Unfortunately, getting an STL out of a PCB design program takes a few intermediary steps. In the video after the break, [Electronoobs] shows his workflow that takes his design from EasyADA and turning it into a three dimensional object the DLP printer will understand. He does this with Blender and it looks pretty straightforward, but in the past we’ve seen people do similar tricks with Inkscape if that’s more your style.

Once you’ve grafted another dimension onto your PCB design, you may need to scale it to the appropriate size. [Electronoobs] notes that his STL for a 60 mm wide PCB came out of Blender as less than 2 mm wide, so you might need to break out the dreaded mathematics to find the appropriate scale value. Once the dimensions look good, you can load this file up into the printer as you would any normal print.

On the printer side of things, [Electronoobs] manually laminates UV photoresist film onto some copper clad boards with an iron, but you could skip this step and buy pre-sensitized boards as well.
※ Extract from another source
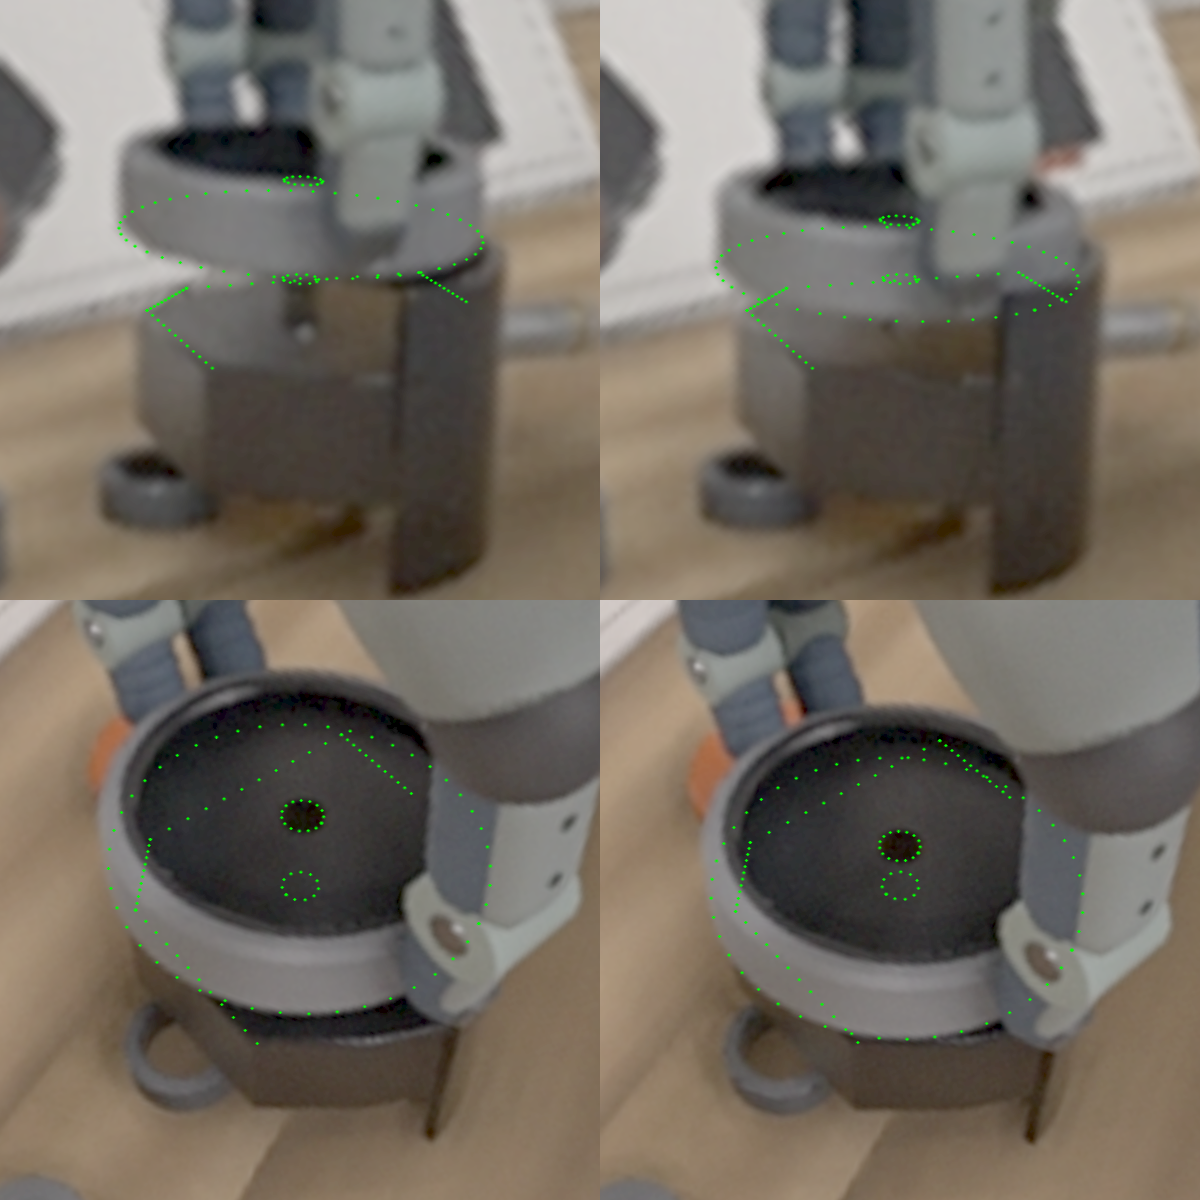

In any event, you drop the board where the UV resin normally goes, press the print button, and wait about ten minutes. That should give it enough time to expose the board, and you then proceed with the normal washing and acid bath process that hackers have been doing since time immemorial.

As [Electronoobs] shows, the results are quite impressive. While this still won’t make it any easier for you to do double-sided PCBs in the home lab, it looks like a very compelling method for producing even SMD boards with relative ease. This isn’t the first time somebody has tried using a DLP printer to run off some PCBs, but now that the technology has matured a bit it looks like it’s finally becoming practical.

38 thoughts on “Put That DLP Printer To Use Making PCBs

  1. Bit of a pet peeve of mine: Both of these machines are LCD SLA printers, not DLP printers.
    DLP is a technology developed by TI that uses micromirrors to project light onto a surface. There is no DMD (digital micromirror device) in the printers, so they are not DLP devices. Instead, they have a regular LCD panel that is mounted as close to the vat as possible.
    SLA (stereolithography apparatus) is a 3D printing technology that uses light to cure liquid photopolymers. To selectively cure each layer, the three technologies used today (or at least that I know of) are laser scanning, DLP and LCD.

        1. Yup.
          If you already have an SLA loafing about at your disposal, why not. But taking this path from scratch would be silly, like hammering a nail with a light gas gun. Or something.

          I have no idea why some people call LCD displays DLP. If you were manipulating light with a mirror, theoretically you could get much higher resolution than by using LCD, which are raster devices and are in that sense strictly limited to their native resolution. But that’s talking about an analogue macromirror like a galvo (or the coils of a vector-style crt?) instead of digital micromirrors.

          1. You may want to check DLP again.

            LCD : Huge divergent UV source (LED or anything else) hits a LCD screen which let pass the light or not according to the pattern displayed.
            Pro : “Flash” the whole active area.
            Con : LCD life decay faster with UV light, resolution is fixed by your LCD

            Laser Scanning : A single straight UV source (from a laser) hits a galvanometer which redirect the beam “where you want”.
            Pro : Lot of power, can do vector tracing
            Con : Slow, somewhat painful to caliber, it will be out of focus by design in some area, choose wisely which.

            DLP : Huge somewhat divergent UV source (LED or anything else) hits an array or micro-mirrors. You can control the angle of the mirror, but most of the time, it’s just full left or full right (meaning reflecting you image somewhere, and the negative somewhere else).
            Pro : “Flash” the whole active area. More power is transferred versus LCD.
            Con : Delicate mechanical component (more fragile than Laser scanning), most of the time, array is “diamonslike” and not square, high price and hard to obtain datasheet.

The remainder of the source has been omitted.